The bulk of the interview footage belongs to the two surviving Small Faces that spent the most time in the group: an amiable Kenney Jones and a smiley, yet rather bitter, Ian McLagan. The keyboardist takes issue with a lot of his band’s output, expressing horror over having released songs as pop as “Hey Girl”, as pro-drugs as “Here Come the Nice”, as “anti-education” as “Itchycoo Park”, as comedic as “Lazy Sunday”, and as lightweight as “The Universal”. The footage of these tracks completely contradicts McLagan’s gripes. These are Brit Pop and Rock classics, and the sound here is crisp and powerful despite the age of these clips. Several of them are 100% live and find the Faces in fiery form. The “Happiness Stan” suite from Side B of Ogden’s Nut Gone Flake, complete with Stanley Unwin’s narration, is here in its entirety from an appearance on the British TV show “Colour Me Pop”. Though the music is canned, Steve Marriott and Ronnie Lane sing along live and are as playful and watchable as ever. I have a bootleg of this performance, which looks like a seventh generation Betamax dub. On the Reelin’ in the Years disc, it’s pristine. I was almost inspired to toss my bootleg out the window until I remembered that it also contains some cracking footage of The Move from “Colour Me Pop”. But if Reelin’ in the Years ever releases a Move documentary as part of its British Invasion series, and you happen to be passing my apartment, be alert because you might get beaned.

Additional thoughts:
• The disc includes a lovely, full-color, 22-page booklet with track-by-track notes—a real rarity these days!
• Possible DVD feature of the year: subtitles… which finally reveal Stanley Unwin’s exact words during the Happiness Stan saga.
• Pete Townshend and Keith Moon can be seen grooving along to the performance of “Ogden’s Nut Gone Flake” on French TV’s “Surprise Party”. They're sitting on the floor behind Kenney Jones, who, of course, joined The Who after Moon's death.
• A 1984 interview with Steve Marriott and Stanley Unwin conducted by the president of the Banarama fan club? Amazing!
• Steve Marriott may be the all-time least-convincing lip-syncher.

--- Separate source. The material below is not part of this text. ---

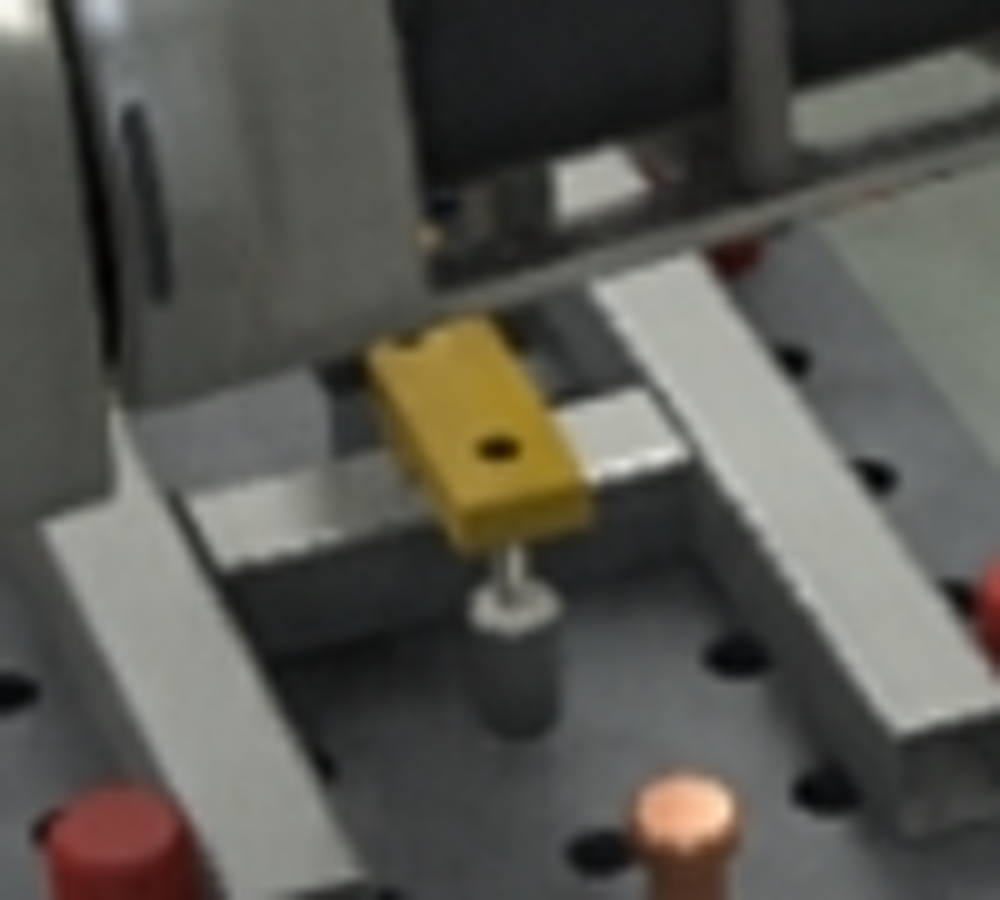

September 7, 2009: The Nuggets Record Buying Guide: Small Faces



Small Faces
were one of the top acts in Britain in the mid-‘60s, right in the same sub-Beatles-and-Stones league as The Who and The Kinks. They had ten top-twenty hits, were ranked as the most legitimate mod group (The Who were basically squeezed into that mold against their will by über-mod manager Pete Meaden), drove pubescent girls crazy, helped pioneer the rock opera, and were integral to the eventual superstardom of Rod Stewart and Ron Wood. . Aside from scoring a minor hit with the whimsically psychedelic “Itchycoo Park” in 1968, Small Faces never really broke through in the States. Perhaps they were too English.